Let's start with the insides since that's where all the magic happens. The phone is sporting a 1GHz Qualcomm Snapdragon CPU and an Adreno 205 GPU. Neither of these chips by themselves is terrible but if you look at the summer line up that the Play has to stack against (Droid Bionic, LG Optimus 2X, Samsung Galaxy S II and HTC's EVO 3D) it seems this phone might have waited a bit too long, all of the aforementioned phones are sporting dual core processors of varying speeds. The phone has a 1500mAh battery packed in and is stuffed full of 512 MB of ram for your apps and games to access. Hit the break to read the rest of the run down.

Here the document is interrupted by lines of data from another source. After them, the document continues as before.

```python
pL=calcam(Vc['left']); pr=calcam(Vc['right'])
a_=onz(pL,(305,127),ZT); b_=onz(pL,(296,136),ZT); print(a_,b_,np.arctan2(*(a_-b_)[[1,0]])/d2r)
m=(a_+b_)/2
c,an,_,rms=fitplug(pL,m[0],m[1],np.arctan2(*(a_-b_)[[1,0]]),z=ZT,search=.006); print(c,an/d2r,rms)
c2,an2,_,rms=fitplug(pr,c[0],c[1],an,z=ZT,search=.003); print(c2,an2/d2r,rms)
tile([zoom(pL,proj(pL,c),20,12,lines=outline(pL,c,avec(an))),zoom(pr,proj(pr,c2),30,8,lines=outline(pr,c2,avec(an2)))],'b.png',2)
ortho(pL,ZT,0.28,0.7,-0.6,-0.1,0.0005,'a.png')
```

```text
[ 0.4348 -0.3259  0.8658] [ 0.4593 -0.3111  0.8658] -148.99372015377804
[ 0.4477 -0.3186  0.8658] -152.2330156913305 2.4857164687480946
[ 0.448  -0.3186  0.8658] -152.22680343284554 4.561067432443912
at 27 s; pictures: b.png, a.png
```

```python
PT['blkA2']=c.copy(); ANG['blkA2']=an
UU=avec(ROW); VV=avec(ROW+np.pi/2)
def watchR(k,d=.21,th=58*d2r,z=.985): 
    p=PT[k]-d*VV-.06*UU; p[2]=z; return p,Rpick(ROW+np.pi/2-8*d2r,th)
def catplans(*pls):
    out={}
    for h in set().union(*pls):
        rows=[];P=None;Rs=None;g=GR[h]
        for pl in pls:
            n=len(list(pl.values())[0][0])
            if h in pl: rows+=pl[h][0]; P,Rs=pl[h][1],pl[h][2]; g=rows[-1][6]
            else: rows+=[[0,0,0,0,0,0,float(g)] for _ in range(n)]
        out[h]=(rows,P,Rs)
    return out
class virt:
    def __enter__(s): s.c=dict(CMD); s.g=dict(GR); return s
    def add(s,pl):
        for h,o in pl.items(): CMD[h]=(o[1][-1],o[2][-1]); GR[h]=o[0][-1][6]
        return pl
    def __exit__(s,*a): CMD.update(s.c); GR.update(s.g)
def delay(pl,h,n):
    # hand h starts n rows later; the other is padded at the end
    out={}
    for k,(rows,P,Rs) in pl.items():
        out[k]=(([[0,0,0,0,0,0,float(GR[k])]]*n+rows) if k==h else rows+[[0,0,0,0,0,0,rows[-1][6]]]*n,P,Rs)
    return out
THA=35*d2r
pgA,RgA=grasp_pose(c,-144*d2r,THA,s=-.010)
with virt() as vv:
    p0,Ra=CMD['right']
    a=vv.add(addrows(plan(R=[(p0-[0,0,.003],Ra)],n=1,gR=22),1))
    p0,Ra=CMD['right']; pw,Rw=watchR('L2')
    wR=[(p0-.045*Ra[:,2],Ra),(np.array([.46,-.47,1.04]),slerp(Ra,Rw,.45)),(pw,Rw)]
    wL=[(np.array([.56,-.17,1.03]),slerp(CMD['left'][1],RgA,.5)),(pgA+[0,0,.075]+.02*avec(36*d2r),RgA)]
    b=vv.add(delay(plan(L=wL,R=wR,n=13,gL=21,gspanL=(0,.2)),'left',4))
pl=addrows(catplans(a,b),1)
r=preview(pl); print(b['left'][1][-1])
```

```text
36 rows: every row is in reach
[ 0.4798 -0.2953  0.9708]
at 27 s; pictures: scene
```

On the outside, you have to start with the slider obviously. Push the phone open half way and the screen will snap into place and expose it's sexy gaming internals to your thumbs and fingers. The phone has the Playstation branded triangle, square, circle and X buttons on the left and a D-pad on the right with two analog pads stuffed in between. No telling how these will react when compared to real analog sticks and it seems to be something that should be tested for one's self. There are right and a left shoulder buttons situated on top of the phone when you have the slider out. But there are a few drawbacks that have been pointed out on the phone. The screen is noticeably dimmer, to the point where Engadget called it "one of the worst screens we've seen on a review phone, hell, review hardware of any kind." And the phone's casing as a whole is made from plastic and one can get creaks and groans from phone without too much pressure. Plastic is not unheard of from smartphones but this just doesn't seem up to snuff on this handset.
Moving onto the software portion of the phone, there is lots of Android goodness underneath all of this phone. It is one of the first phones to ship with Android 2.3.2, or Gingerbread, loaded stock on the phone. This brings lots of upgrades to the OS and fortunately Sony hasn't skinned the phone too heavily to draw it's performance down too much. There seems to be a slight battery drain to the point of being noticeable to all reviewers but nothing too huge.
But let us move onto what makes the Play really play, the application called Playstation Pocket. Upon sliding the phone out this application will automatically launch and bring you to your games. Unfortunately the only game that the Play will launch with is Crash Bandicoot and it seems that they have taken a page out of the Nintendo launch book and only one game at launch. The rest of the PS One games are "en route" apparently but they will be good games, when they arrive. The Sims 3, Star Battalion HD, Bruce Lee and Fifa 10 are all promised to be here soon. If one will remember, the PS One games were coded for 4:3 display ratio and the Play doesn't automatically stretch them to fit the screen, you can activate it in the menus but the games are already a little taxed before you do so. No problem with load times either from reviews around the internet.
So bottom line: should you get this phone? Preliminary reports would say to wait a little while. Coming from Verizon you're going to be locking yourself into a 2 year long relationship with this phone and with only one game at the line-up I would wait to see and what else Sony has to offer. There are promises of Play-optimized games that will come to the Android Market but those are still MIA as well. This has the chance to be the start of something big here but as of right now wait it out and see how the phone fares the competition.